Der Stendaler Otto Nawrocki bestreitet bei der Leichtathletik-WM in Porto Allegre seinen letzten großen Wettkampf. Der niederländische Filmemacher Marijn Poels dreht darüber eine Dokumentation.

Stendal/PortoAlegre l Es ist 4.45 Uhr morgens am Montag, als der Wecker von Otto Nawrocki rasselt. Heute beginnt der Kampf um 8 Uhr. Er muss Kugelstoßen und will zu den Besten der Welt gehören.

Als ich Otto im Taxi die Frage stelle, was er sich vorgenommen hat, reagiert der Stendaler etwas nervös und angespannt. "Die Disziplin ist nicht unbedingt meine Stärke", sagt er. Eineinhalb Stunden vor dem Start erreichen wir das Stadion ESEF. Die vier Wettkämpfer in der Altersklasse 90 treffen einander. "Der Finne hat viel mehr Muckis. Den kann ich doch nicht schaffen" flüstert Nawrocki angespannt.

Dunkle Wolken über der Wettkampfstätte

Nach einer nervösen halben Stunde Wartens begeben sich die vier Männer zum Stoßring. Dunkle Wolken verhüllen die brasilianische Sonne und künden von nahendem Regen. Am Horizont der Stadt ist der Himmel schwarz und bedrohlich.

Der Kugel wird nochmal trocken geschleift, und Otto stößt seine ersten sechs Meter.
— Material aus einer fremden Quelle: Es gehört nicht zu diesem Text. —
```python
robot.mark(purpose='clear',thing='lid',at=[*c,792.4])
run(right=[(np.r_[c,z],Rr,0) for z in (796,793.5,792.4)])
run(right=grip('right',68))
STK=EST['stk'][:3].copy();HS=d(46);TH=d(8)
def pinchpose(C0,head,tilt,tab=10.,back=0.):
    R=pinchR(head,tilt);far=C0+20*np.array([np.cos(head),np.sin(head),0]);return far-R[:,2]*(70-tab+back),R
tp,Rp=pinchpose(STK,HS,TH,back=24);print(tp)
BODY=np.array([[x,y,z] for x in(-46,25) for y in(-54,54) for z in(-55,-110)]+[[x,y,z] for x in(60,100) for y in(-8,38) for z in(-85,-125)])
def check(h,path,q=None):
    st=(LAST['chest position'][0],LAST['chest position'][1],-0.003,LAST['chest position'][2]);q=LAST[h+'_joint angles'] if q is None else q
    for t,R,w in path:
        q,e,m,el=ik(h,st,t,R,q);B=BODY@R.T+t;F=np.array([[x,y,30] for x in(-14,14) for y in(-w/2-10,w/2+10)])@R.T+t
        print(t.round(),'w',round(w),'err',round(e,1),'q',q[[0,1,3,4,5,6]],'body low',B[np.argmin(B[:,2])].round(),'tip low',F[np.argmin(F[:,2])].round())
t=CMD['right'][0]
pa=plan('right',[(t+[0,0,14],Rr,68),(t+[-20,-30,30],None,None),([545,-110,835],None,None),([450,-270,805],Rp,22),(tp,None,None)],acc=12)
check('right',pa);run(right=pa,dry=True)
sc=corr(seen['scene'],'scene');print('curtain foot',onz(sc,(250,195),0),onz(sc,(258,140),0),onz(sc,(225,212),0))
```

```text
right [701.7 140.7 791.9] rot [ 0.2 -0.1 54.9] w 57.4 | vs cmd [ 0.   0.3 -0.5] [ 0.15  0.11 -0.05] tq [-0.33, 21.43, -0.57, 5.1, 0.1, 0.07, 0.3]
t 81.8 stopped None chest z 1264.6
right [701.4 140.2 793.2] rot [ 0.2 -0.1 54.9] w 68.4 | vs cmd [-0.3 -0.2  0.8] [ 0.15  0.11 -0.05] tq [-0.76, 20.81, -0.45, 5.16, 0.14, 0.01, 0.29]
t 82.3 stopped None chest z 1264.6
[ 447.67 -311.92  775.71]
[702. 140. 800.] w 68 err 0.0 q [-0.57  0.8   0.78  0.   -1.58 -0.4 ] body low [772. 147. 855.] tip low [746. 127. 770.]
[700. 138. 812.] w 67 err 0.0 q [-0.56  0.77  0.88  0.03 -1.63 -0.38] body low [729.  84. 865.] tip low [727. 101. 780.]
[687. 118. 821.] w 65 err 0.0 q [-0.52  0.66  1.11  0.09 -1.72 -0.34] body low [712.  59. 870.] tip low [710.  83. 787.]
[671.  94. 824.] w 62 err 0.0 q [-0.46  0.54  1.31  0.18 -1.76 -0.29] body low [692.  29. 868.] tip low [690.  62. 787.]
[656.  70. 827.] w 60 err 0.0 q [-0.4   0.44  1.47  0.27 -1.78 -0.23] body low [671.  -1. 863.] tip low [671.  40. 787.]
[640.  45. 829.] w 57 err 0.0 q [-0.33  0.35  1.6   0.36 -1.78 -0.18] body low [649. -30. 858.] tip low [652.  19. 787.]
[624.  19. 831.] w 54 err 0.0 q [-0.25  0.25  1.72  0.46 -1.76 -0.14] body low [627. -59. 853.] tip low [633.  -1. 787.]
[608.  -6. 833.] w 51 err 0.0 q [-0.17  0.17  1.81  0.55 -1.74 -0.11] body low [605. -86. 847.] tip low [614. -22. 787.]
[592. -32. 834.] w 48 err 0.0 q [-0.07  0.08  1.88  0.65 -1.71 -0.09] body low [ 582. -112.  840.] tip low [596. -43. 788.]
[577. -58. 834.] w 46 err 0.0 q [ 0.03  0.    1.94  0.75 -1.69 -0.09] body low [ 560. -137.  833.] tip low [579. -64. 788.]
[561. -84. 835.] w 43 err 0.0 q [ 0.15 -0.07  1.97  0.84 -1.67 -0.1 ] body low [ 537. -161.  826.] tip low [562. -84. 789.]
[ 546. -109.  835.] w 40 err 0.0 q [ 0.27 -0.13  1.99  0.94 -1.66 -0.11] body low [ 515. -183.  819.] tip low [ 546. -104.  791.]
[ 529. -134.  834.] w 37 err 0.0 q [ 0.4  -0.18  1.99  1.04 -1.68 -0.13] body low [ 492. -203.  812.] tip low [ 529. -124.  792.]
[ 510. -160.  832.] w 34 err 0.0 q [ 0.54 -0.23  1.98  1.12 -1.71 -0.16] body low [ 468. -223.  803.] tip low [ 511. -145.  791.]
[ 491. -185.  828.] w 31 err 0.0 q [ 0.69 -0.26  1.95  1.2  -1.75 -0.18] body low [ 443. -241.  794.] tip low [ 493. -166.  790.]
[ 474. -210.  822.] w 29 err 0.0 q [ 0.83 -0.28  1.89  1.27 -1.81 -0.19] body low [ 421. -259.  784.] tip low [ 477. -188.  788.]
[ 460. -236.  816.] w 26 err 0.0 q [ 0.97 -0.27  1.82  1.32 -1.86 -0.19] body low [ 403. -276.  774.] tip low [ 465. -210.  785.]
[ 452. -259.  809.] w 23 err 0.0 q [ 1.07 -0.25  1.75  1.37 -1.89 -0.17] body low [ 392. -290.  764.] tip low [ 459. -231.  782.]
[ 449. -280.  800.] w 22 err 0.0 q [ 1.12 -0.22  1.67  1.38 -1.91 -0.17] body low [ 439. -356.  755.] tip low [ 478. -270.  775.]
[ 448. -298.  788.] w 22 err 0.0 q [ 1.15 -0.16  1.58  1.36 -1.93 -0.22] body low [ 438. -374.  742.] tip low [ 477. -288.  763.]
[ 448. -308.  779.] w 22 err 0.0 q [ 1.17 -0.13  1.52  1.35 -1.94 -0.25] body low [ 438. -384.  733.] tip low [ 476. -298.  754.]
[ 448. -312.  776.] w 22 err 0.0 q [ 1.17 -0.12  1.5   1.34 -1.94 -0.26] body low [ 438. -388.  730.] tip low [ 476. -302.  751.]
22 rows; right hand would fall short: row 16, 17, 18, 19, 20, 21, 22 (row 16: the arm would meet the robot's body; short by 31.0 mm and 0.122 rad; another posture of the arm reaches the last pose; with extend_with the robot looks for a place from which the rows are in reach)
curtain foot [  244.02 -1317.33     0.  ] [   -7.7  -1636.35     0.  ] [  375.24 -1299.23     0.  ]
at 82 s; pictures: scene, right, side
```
Und schüttelt den Kopf "Zu wenig" sagt er leise und enttäuscht. Plötzlich bricht der Himmel über uns zusammen. Ein tropischer Regen fällt auf das Feld. Das Bild durch meine Kamera beeindruckt mich. Ungeachtet des Sturms, Regens und Windes gehen die Wettkämpfe weiter. Eine Szene, die Disziplin, Durchhaltevermögen und starken Willen in einer Sekunde symbolisiert. Ein Bild, das demütig macht weil ich nie gedacht hätte, das man in diesem Alter noch so fit sein könnte.

Beim dritten Stoß geht die Drei-Kilo-Kugel über die sieben Meter. Er zieht seine Trainingsjacke wieder an und grinst leicht zufrieden. Seine zweite Silbermedaille kann er sich zu Hause in Stendal in den Trophäenschrank hängen. Sonnabend war Otto schon Zweiter beim 100-Meter-Sprint.

"Das hatte ich nie erwartet, noch eine zweite Medaille zu gewinnen", sagt der Senior zufrieden während der Rückfahrt zum Hotel. Morgen ist Ottos wirklich letzter Wettkampf. Die 200 Meter. "Ich hoffe dort noch eine schöne Zeit zu machen. Noch eine Medaille? Da muss man immer als Sportler für kämpfen, aber um ehrlich zu sein, kann ich mit zwei Silbermedaillen zufrieden sein".

Doch das muss er gar nicht. Am Dienstagabend holte er noch seine dritte Silbermedaille. Und das mit Deutschem Rekord von 39,14 Sekunden.